Two thousand years later we quote him, we tell his story again and again. Even now it is he who calls out to us: “Prepare ye the way of the Lord!” But John is not great just because he tells us to prepare the way of the Lord; that makes him famous maybe, gets his name in lights on this third Advent Sunday. But all those words of prophecy, all the striking presentation in the desert does not get John into God’s Kingdom. And that, too, is good news – because it opens up for us the way to God’s Kingdom.
You and I, we cannot conceive God in our womb as Mary did. We are almost certainly not called to go off to the desert beyond the Jordan River, get dressed in camel’s hair and eat locusts. But we can do what Mary did for many years before those nine months, and what she has done every moment since. Remember St Augustine’s words: We who cannot conceive Christ in our womb, can most certainly conceive him in our hearts – in prayer, in devotion, in love, and in this almost-Christmas season, in just the sheer joy of knowing and feeling and celebrating what God has done for us and for our world.
And John? John is in God’s Kingdom for the same reason that Mary is, and for the same reason you and I can be. It is not that he preached to others: that’s not what matters most. It is what he, like Mary, cherished in his own heart the word that he received and kept, the word he was faithful to. That’s what makes him one of Jesus’ “brothers and sisters, and mother.”
Locusts? Wild honey? Living in the desert? No, that may not be the way of life for us. But to look for, too long for the coming of the Messiah, for the One who will bring salvation and justice for all those who trust in the Lord – that we can do. That, in fact, is what the Church calls us to do this Advent season.
But there is one more thing. Both John and Mary acted on the hope and promise they cherished in their heart. When the people went out into the desert, there was indeed something there for them to see. Not a reed swaying to and fro in the breeze, but a man bursting with the Good News, unable to contain himself, a voice crying out in the desert place: Prepare the way of the Lord. A man, in short, who was indeed preparing that way, making straight the highways for our God.
The first words of James today tell us how: Submit to God, draw near to God, side with God. Resist the devil – resist all that is evil. Do not be of two minds – pretty much following Christ, more or less, but making room in your life for what is evil and wrong. Cleanse yourself free of that half- heartedness, that two-mindedness. Try, with God’s grace to come to the complete and unassailable faith of Mary, to the radical and all-consuming hope of John the Baptist. Then indeed our parched land will exult and bloom, our blind eyes will be opened, and we will see the glory and splendor that God’s way holds out to us.

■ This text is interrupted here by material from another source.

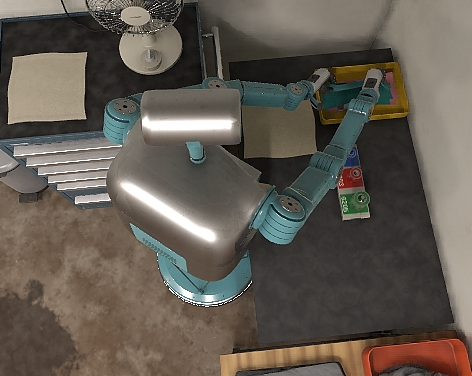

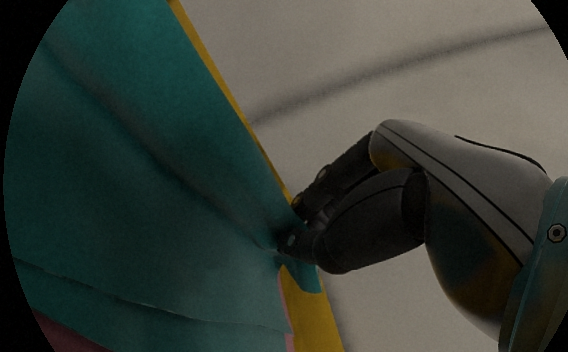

Oddly enough, Christmas can be a tough time of year to be Christian. There are so many ways to be distracted from what the season is really about, so many ways for us to abandon John’s single-mindedness and go swaying to and fro in the wind. There are so many things that can force their way into our mind – those jackals of the first reading – and divide it, destroy its unity and peace, so that we cannot join Mary in keeping God’s word and cherishing it in our heart.
We might just have to prepare a little desert for ourselves, a few moments of the day maybe, or the first – or last – hour of the night. Make the little journey those people made who went out to see John in the desert by the Jordan.
In all the many tasks of the coming days, make some provision that the most important parts of Mary’s life, the most important parts of John’s life will live in you: The word of God, the promise of God cherished in your heart and soul.